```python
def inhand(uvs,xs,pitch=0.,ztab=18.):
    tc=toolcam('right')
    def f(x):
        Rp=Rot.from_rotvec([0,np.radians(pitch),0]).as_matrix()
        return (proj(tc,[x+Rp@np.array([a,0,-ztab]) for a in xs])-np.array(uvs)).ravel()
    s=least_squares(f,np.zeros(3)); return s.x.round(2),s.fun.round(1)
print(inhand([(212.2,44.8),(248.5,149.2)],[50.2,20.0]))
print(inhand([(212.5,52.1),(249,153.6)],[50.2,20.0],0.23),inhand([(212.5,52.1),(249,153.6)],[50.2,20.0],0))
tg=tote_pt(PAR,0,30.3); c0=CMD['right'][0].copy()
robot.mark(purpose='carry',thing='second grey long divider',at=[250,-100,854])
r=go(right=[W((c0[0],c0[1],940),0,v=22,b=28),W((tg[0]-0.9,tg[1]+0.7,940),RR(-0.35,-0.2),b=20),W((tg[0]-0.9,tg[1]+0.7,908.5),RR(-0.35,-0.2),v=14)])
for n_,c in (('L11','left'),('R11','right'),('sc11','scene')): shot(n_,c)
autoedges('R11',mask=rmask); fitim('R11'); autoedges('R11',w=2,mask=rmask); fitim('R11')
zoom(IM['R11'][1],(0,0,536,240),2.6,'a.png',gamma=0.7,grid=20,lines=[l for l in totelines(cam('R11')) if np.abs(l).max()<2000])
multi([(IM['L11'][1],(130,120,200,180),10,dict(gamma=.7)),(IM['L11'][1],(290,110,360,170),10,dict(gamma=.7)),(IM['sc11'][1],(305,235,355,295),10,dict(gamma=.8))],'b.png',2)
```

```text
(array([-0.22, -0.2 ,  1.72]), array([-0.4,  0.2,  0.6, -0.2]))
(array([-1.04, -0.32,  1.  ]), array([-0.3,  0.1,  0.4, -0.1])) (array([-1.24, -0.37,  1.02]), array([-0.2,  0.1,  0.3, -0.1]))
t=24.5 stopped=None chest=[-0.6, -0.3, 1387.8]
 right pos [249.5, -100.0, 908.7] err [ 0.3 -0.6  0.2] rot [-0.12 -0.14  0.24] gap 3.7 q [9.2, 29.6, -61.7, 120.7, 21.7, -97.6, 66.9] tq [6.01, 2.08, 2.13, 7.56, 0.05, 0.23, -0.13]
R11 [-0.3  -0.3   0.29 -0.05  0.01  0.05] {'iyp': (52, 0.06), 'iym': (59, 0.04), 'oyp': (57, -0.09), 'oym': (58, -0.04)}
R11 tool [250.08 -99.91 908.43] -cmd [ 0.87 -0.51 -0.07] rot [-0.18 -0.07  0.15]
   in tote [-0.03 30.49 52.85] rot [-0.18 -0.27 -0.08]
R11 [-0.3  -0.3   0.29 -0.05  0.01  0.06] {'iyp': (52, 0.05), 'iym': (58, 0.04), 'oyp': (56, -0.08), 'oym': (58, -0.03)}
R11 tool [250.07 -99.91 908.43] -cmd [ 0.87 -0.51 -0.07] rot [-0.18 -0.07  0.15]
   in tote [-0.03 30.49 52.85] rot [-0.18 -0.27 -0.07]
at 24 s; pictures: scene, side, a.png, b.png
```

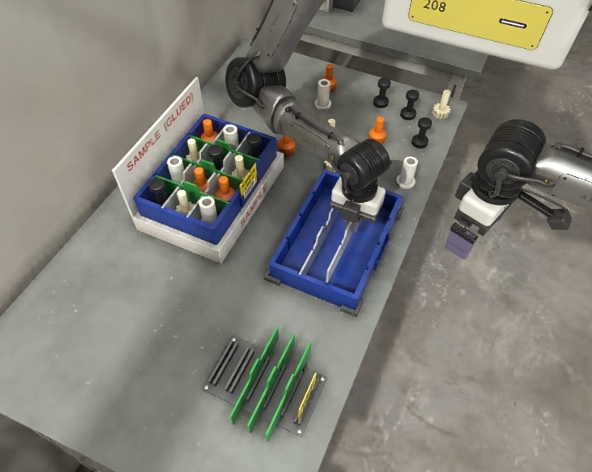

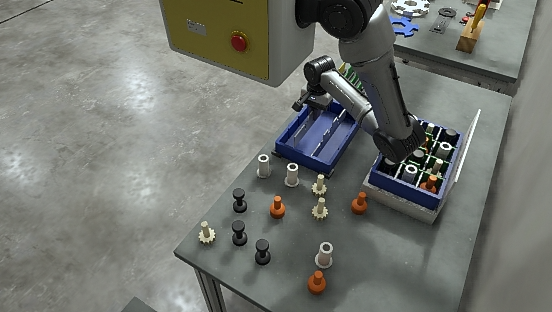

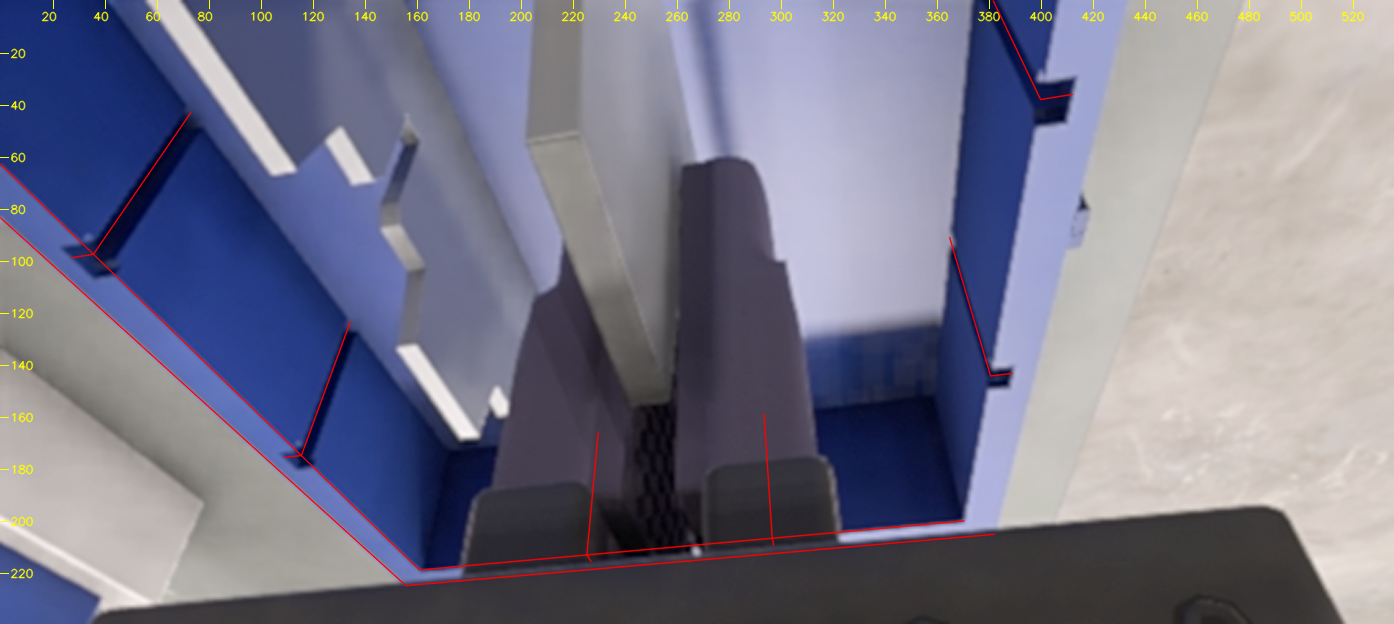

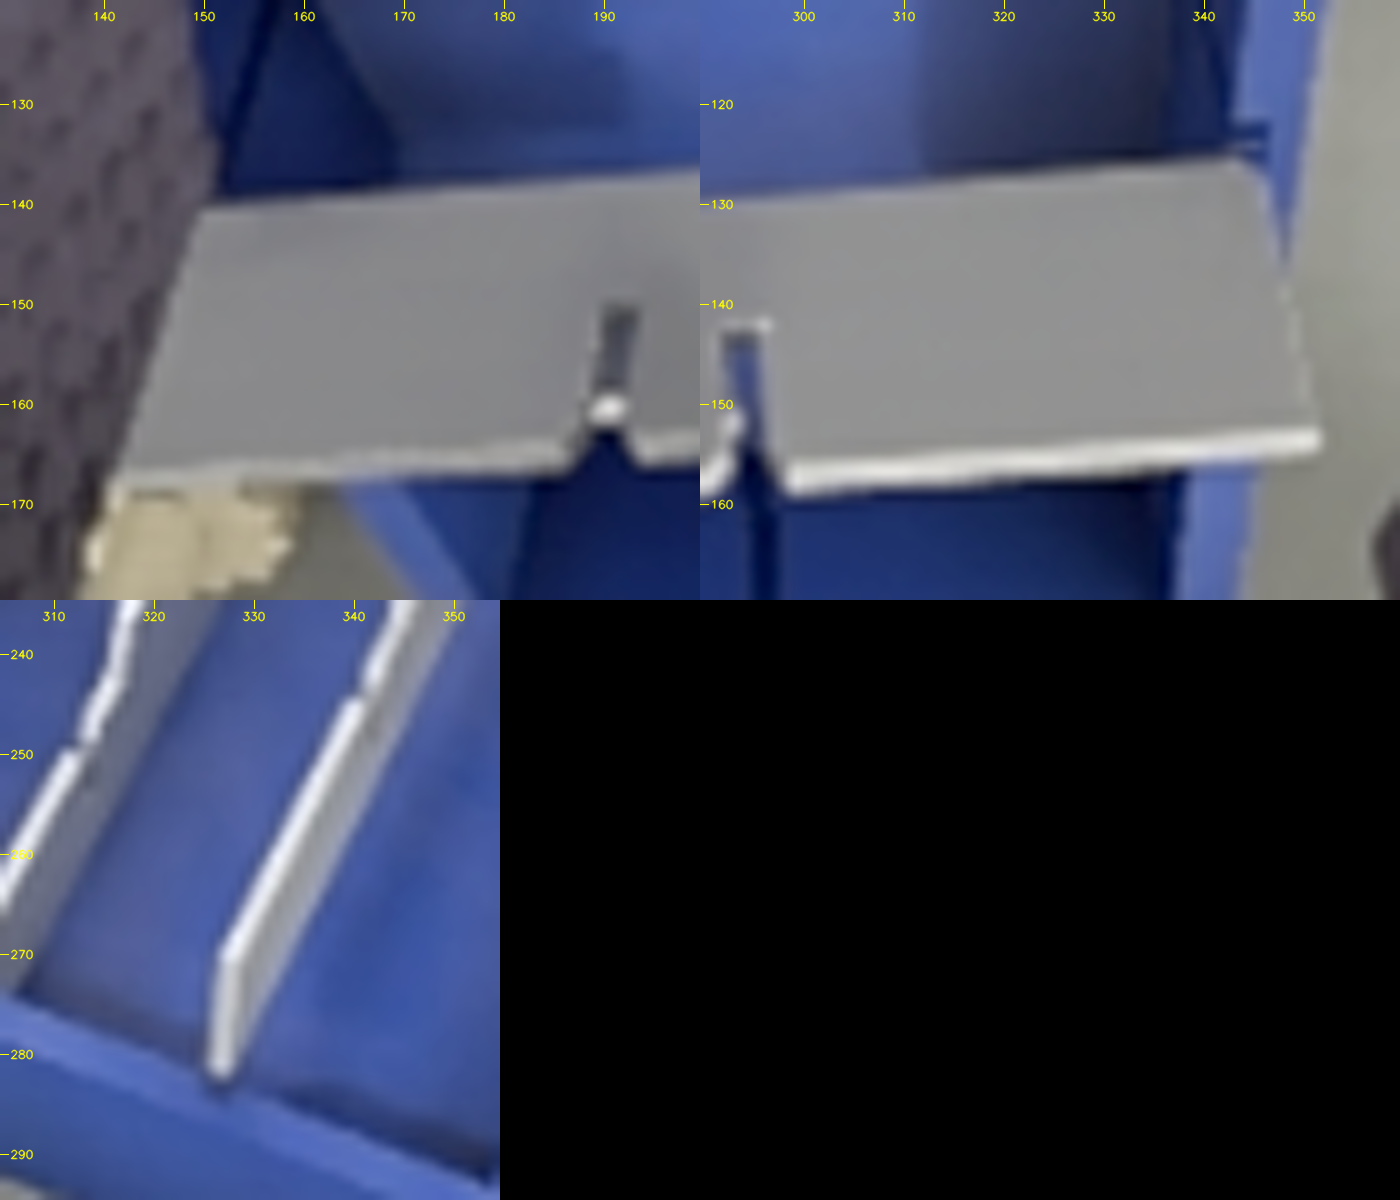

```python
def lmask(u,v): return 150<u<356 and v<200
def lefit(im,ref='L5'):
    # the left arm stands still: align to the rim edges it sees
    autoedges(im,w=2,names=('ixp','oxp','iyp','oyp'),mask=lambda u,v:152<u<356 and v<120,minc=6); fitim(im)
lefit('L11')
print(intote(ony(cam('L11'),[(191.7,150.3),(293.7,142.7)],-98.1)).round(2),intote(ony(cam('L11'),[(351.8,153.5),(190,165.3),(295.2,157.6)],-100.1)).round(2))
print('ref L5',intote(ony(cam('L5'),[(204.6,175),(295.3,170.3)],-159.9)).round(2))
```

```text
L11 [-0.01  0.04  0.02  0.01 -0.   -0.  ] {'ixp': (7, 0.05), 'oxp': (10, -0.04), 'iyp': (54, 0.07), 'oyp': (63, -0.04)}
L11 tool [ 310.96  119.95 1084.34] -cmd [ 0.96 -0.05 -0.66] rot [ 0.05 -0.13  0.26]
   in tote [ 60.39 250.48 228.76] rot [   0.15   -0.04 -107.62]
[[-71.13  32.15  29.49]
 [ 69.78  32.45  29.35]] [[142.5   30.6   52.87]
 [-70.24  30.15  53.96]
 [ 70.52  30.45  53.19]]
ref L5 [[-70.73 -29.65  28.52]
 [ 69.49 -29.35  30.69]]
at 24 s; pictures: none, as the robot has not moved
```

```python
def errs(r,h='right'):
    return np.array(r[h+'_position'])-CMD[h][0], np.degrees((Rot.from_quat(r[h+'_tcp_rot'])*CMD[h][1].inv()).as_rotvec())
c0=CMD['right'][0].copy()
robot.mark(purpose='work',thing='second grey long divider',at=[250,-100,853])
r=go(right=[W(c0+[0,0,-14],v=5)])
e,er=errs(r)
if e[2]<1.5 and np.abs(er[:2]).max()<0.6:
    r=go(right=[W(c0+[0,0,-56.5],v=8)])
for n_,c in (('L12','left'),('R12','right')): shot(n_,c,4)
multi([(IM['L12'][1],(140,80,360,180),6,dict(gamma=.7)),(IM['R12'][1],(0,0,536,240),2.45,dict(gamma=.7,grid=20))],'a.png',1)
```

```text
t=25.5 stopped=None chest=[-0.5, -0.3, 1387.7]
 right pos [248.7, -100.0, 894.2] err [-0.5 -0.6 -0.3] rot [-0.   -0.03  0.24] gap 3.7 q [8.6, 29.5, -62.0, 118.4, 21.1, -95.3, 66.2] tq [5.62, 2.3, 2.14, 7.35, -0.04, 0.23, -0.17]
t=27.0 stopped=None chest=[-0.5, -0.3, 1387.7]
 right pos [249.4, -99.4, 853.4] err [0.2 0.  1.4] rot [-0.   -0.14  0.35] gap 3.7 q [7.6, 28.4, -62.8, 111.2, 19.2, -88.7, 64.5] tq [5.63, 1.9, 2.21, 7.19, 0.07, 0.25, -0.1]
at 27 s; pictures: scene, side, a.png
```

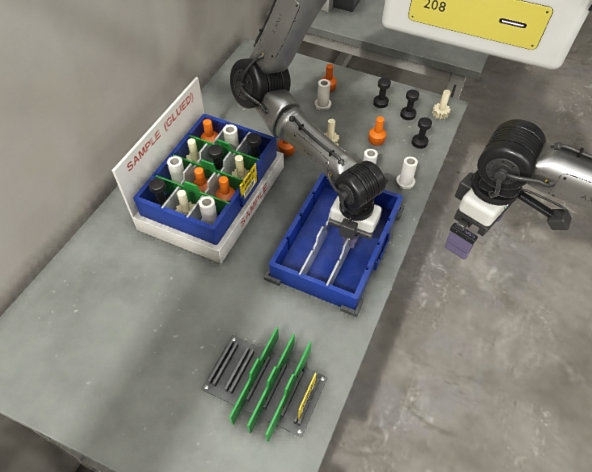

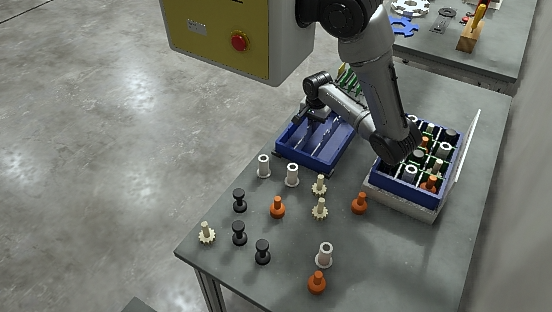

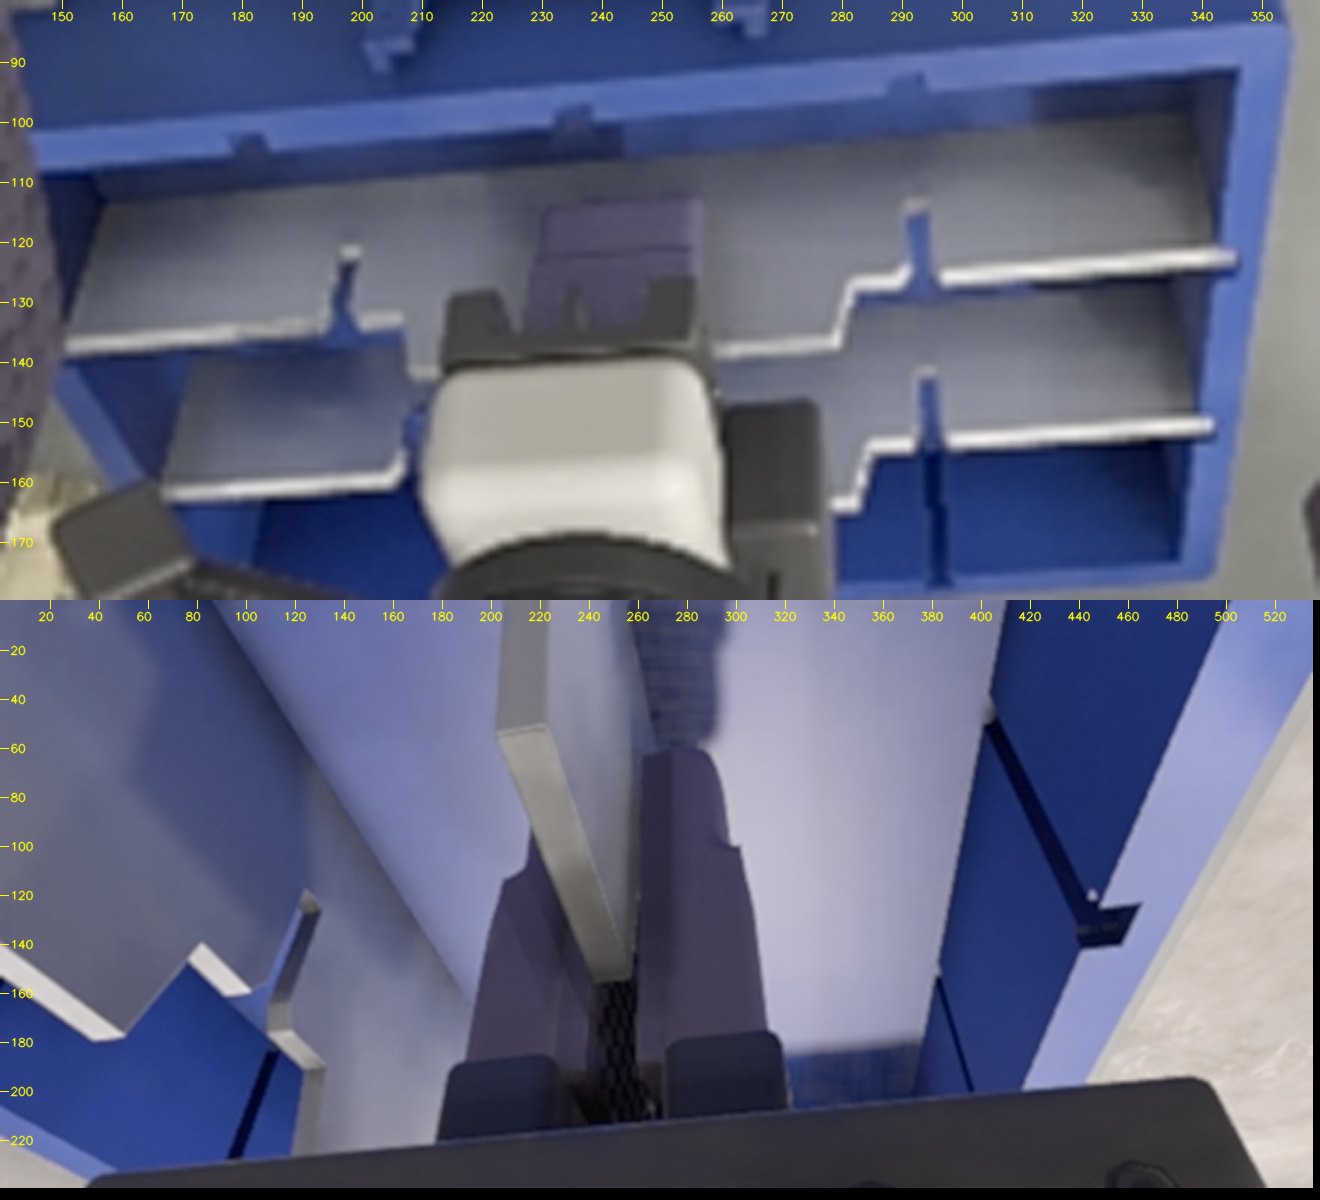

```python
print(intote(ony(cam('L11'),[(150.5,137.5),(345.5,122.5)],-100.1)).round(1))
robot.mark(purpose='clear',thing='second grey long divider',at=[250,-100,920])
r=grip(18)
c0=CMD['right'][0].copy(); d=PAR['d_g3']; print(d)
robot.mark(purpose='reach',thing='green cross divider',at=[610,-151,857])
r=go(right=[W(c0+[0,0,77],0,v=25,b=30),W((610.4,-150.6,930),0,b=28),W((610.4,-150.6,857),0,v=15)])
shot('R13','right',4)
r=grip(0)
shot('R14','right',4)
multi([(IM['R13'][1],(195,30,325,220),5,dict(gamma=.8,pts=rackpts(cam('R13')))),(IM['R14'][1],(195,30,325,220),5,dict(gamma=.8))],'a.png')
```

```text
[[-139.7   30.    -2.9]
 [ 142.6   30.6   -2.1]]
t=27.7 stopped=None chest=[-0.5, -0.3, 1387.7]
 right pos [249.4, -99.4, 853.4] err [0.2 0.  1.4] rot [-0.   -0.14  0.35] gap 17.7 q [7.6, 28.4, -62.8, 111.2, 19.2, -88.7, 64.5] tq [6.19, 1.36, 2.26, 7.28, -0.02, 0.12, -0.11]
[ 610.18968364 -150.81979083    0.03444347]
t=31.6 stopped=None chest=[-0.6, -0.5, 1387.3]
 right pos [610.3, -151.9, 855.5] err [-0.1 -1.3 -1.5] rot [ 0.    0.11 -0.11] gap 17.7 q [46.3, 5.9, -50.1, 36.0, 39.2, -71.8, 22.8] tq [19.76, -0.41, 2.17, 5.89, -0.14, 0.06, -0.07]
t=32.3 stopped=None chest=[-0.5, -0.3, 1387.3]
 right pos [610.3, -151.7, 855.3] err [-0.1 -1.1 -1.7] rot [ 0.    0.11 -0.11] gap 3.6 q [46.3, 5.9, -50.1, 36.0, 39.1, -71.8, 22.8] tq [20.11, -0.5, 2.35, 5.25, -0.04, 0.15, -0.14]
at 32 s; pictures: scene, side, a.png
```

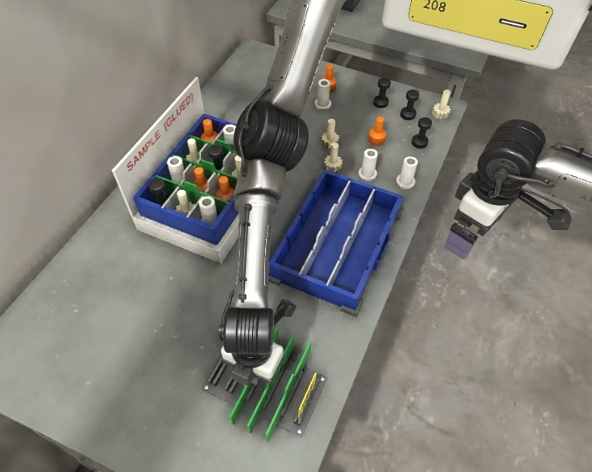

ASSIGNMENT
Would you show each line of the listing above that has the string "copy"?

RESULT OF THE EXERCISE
tg=tote_pt(PAR,0,30.3); c0=CMD['right'][0].copy()
c0=CMD['right'][0].copy()
c0=CMD['right'][0].copy(); d=PAR['d_g3']; print(d)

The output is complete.